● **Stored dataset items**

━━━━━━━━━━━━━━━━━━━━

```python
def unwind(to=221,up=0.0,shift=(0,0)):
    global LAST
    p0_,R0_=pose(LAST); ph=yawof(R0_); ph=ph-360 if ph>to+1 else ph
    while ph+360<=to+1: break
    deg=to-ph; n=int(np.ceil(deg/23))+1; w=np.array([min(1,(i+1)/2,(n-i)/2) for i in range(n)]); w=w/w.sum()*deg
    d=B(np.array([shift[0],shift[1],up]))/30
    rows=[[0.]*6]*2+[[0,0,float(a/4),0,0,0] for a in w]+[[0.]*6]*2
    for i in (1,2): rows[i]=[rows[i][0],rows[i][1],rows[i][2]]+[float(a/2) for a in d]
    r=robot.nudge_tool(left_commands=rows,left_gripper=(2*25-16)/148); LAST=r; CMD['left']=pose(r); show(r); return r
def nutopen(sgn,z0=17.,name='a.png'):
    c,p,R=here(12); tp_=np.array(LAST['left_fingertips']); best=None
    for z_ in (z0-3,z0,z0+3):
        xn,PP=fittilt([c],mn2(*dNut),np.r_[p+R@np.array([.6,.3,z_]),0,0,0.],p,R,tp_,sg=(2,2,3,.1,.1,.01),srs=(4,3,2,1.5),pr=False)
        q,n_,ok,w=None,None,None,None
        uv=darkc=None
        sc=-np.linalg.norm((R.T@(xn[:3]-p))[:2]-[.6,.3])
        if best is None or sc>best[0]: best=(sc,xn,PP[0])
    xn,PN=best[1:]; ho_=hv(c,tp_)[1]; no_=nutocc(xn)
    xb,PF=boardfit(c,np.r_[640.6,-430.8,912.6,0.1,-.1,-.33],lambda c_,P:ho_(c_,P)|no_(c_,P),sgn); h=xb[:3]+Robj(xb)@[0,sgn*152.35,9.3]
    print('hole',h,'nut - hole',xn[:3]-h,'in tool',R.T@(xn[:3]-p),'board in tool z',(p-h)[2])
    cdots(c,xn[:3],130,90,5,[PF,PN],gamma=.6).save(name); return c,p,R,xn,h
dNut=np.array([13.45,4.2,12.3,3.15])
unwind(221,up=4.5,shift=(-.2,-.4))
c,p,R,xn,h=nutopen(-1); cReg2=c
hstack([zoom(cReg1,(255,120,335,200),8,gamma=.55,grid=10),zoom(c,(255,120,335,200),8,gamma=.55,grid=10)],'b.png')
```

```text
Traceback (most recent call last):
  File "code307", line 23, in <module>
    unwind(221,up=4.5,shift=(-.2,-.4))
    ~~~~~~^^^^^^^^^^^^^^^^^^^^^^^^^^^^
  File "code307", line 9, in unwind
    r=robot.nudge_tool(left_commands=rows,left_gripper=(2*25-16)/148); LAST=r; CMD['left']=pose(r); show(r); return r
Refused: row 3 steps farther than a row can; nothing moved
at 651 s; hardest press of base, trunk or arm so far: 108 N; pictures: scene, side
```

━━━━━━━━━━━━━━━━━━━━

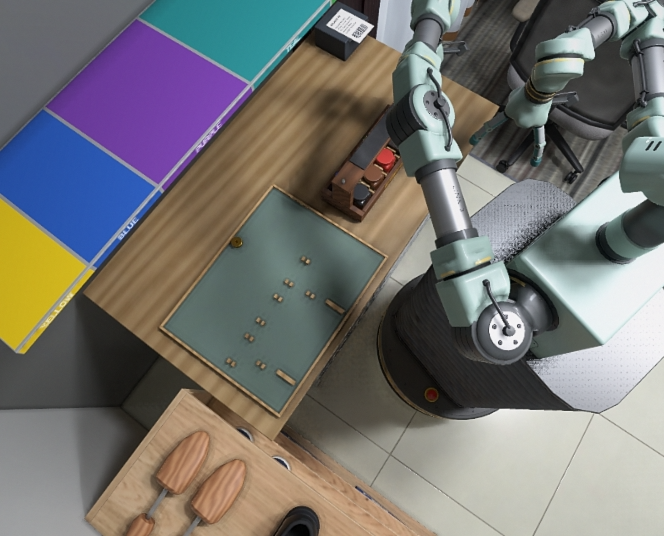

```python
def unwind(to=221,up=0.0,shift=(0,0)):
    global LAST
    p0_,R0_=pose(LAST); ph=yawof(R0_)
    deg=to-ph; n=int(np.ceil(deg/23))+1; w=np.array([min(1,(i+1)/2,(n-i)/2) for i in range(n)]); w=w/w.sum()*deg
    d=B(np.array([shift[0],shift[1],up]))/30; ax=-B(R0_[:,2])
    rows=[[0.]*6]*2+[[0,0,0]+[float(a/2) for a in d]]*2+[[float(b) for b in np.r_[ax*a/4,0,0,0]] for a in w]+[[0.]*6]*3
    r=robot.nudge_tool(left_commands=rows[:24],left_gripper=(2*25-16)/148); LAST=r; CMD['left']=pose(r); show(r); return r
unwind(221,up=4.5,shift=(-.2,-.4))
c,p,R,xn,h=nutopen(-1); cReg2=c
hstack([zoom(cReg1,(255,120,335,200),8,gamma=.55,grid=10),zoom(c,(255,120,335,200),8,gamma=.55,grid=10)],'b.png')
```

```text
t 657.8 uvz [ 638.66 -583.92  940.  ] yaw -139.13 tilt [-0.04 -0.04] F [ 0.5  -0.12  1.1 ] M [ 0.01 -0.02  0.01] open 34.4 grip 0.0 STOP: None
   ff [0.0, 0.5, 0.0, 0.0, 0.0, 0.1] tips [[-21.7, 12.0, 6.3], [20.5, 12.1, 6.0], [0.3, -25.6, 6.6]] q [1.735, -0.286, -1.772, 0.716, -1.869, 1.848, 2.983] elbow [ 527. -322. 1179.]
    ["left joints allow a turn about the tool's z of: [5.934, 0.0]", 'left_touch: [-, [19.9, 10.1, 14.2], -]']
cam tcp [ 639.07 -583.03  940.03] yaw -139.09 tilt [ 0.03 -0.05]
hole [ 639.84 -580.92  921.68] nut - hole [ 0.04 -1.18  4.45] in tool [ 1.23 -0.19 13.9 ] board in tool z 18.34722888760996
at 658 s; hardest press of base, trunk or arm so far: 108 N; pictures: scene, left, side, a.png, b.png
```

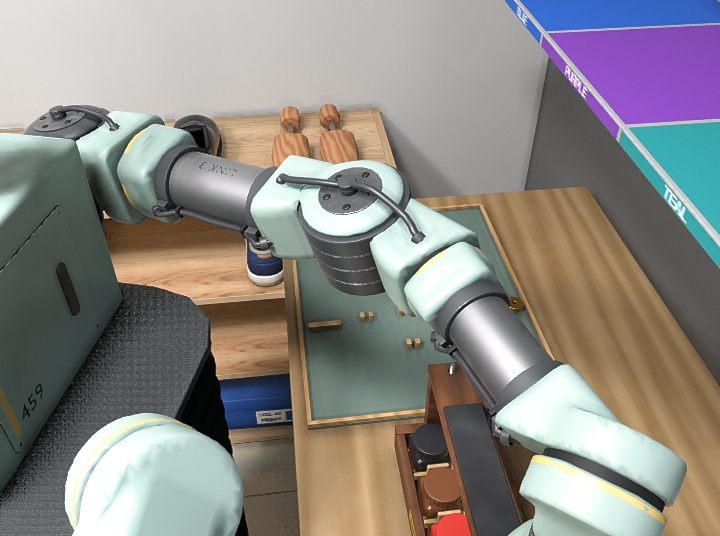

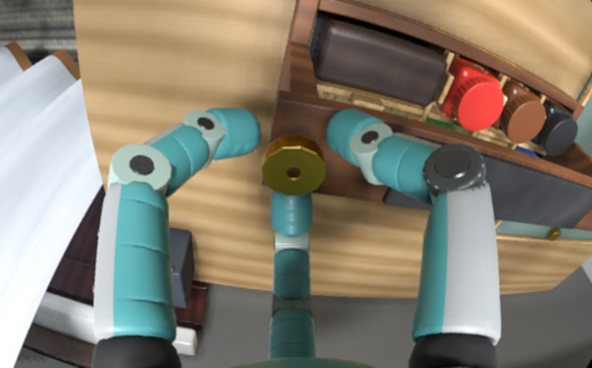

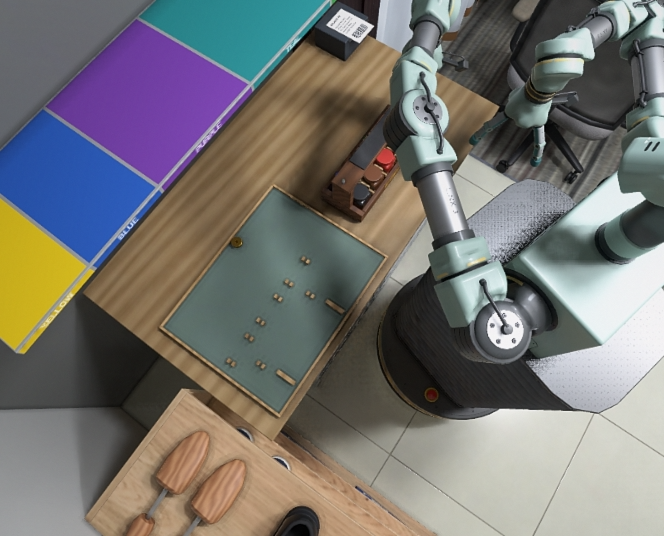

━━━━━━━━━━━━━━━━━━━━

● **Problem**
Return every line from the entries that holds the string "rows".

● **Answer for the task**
    rows=[[0.]*6]*2+[[0,0,float(a/4),0,0,0] for a in w]+[[0.]*6]*2
    for i in (1,2): rows[i]=[rows[i][0],rows[i][1],rows[i][2]]+[float(a/2) for a in d]
    r=robot.nudge_tool(left_commands=rows,left_gripper=(2*25-16)/148); LAST=r; CMD['left']=pose(r); show(r); return r
    r=robot.nudge_tool(left_commands=rows,left_gripper=(2*25-16)/148); LAST=r; CMD['left']=pose(r); show(r); return r
    rows=[[0.]*6]*2+[[0,0,0]+[float(a/2) for a in d]]*2+[[float(b) for b in np.r_[ax*a/4,0,0,0]] for a in w]+[[0.]*6]*3
    r=robot.nudge_tool(left_commands=rows[:24],left_gripper=(2*25-16)/148); LAST=r; CMD['left']=pose(r); show(r); return r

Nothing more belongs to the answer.